脳卒中は、突然発症する神経障害を特徴とし、その主な原因は脳梗塞(動脈に凝固が生じ、主な病型はアテローム、心疾患、小血管疾患と関連する)で、また頻度は低いものの脳の中で出血が起こる脳出血があります。本研究で観察された関連の多くは、脳卒中全体または脳梗塞全体との関連でしたが、一部は脳梗塞のどれかの病型に特異的でした。

共同研究グループは、この結果を、異なる組織や脳細胞の遺伝子発現、血液、脳脊髄液、脳内のタンパク質レベルに関する既存のデータと組み合わせることで、脳卒中発症に関与する特定の遺伝子やその生物学的メカニズムに関する予備的知見を得ることに成功しました。

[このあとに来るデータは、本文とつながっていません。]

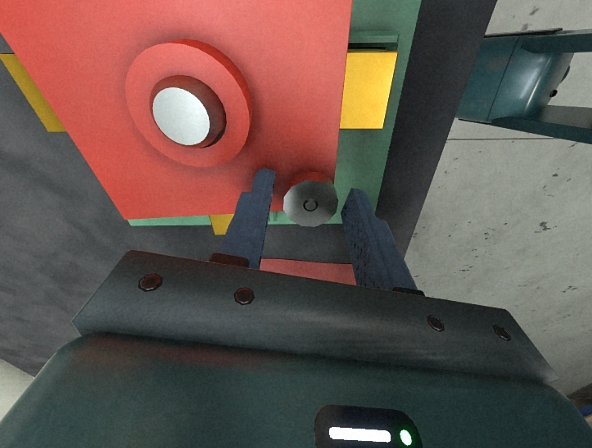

この研究で得られた全ゲノム関連解析結果をもとに数千の遺伝的バリアントの効果を評価する多遺伝子スコア(ポリジェニック・スコア)を作成したところ、そのスコアはヨーロッパ系集団の脳梗塞リスクと強く関連するだけでなく、東アジア人でも関連することを今回初めて明らかにしました。さらに、52,600人の患者を対象とした5つの臨床試験のデータを活用し、同定された脳卒中の遺伝的危険因子を組み合わせると、臨床的危険因子(高血圧、喫煙など)とは独立して脳梗塞を予測し、より少ない遺伝的データセットに基づくこれまでの研究よりもはるかに強く予測できることを示しました(図3)。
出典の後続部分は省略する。